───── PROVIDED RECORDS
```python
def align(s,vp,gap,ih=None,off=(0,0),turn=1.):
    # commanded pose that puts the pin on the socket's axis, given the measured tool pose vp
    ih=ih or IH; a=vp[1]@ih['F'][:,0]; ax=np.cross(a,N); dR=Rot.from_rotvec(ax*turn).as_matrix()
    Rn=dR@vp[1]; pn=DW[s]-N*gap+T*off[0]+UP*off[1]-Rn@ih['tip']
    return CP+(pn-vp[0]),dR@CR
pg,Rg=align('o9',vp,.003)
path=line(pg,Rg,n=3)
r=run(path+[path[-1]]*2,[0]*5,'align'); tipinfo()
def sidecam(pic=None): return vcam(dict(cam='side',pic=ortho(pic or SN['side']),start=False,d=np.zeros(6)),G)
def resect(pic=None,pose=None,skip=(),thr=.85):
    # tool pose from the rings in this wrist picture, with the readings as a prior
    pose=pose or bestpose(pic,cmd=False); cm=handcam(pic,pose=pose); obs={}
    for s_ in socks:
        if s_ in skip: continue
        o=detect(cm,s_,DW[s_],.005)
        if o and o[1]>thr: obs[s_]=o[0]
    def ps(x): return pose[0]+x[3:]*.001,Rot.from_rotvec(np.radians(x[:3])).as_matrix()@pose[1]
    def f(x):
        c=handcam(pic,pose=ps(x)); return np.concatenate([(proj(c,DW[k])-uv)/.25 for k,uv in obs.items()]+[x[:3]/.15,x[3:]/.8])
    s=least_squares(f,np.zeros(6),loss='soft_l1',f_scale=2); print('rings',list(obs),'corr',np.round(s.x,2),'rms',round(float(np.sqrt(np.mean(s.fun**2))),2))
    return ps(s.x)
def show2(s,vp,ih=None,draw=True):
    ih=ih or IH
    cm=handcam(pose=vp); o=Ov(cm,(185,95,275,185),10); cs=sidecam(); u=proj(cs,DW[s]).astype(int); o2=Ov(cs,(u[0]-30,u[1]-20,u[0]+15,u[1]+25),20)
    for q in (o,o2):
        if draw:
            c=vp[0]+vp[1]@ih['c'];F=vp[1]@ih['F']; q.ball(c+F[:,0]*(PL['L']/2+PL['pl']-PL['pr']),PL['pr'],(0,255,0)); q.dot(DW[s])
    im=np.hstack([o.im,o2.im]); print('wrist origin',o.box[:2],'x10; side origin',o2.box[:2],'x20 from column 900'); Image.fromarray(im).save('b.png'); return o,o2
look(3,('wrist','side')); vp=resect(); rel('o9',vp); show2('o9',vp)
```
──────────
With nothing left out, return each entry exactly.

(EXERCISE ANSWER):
```python
def align(s,vp,gap,ih=None,off=(0,0),turn=1.):
    # commanded pose that puts the pin on the socket's axis, given the measured tool pose vp
    ih=ih or IH; a=vp[1]@ih['F'][:,0]; ax=np.cross(a,N); dR=Rot.from_rotvec(ax*turn).as_matrix()
    Rn=dR@vp[1]; pn=DW[s]-N*gap+T*off[0]+UP*off[1]-Rn@ih['tip']
    return CP+(pn-vp[0]),dR@CR
pg,Rg=align('o9',vp,.003)
path=line(pg,Rg,n=3)
r=run(path+[path[-1]]*2,[0]*5,'align'); tipinfo()
def sidecam(pic=None): return vcam(dict(cam='side',pic=ortho(pic or SN['side']),start=False,d=np.zeros(6)),G)
def resect(pic=None,pose=None,skip=(),thr=.85):
    # tool pose from the rings in this wrist picture, with the readings as a prior
    pose=pose or bestpose(pic,cmd=False); cm=handcam(pic,pose=pose); obs={}
    for s_ in socks:
        if s_ in skip: continue
        o=detect(cm,s_,DW[s_],.005)
        if o and o[1]>thr: obs[s_]=o[0]
    def ps(x): return pose[0]+x[3:]*.001,Rot.from_rotvec(np.radians(x[:3])).as_matrix()@pose[1]
    def f(x):
        c=handcam(pic,pose=ps(x)); return np.concatenate([(proj(c,DW[k])-uv)/.25 for k,uv in obs.items()]+[x[:3]/.15,x[3:]/.8])
    s=least_squares(f,np.zeros(6),loss='soft_l1',f_scale=2); print('rings',list(obs),'corr',np.round(s.x,2),'rms',round(float(np.sqrt(np.mean(s.fun**2))),2))
    return ps(s.x)
def show2(s,vp,ih=None,draw=True):
    ih=ih or IH
    cm=handcam(pose=vp); o=Ov(cm,(185,95,275,185),10); cs=sidecam(); u=proj(cs,DW[s]).astype(int); o2=Ov(cs,(u[0]-30,u[1]-20,u[0]+15,u[1]+25),20)
    for q in (o,o2):
        if draw:
            c=vp[0]+vp[1]@ih['c'];F=vp[1]@ih['F']; q.ball(c+F[:,0]*(PL['L']/2+PL['pl']-PL['pr']),PL['pr'],(0,255,0)); q.dot(DW[s])
    im=np.hstack([o.im,o2.im]); print('wrist origin',o.box[:2],'x10; side origin',o2.box[:2],'x20 from column 900'); Image.fromarray(im).save('b.png'); return o,o2
look(3,('wrist','side')); vp=resect(); rel('o9',vp); show2('o9',vp)
```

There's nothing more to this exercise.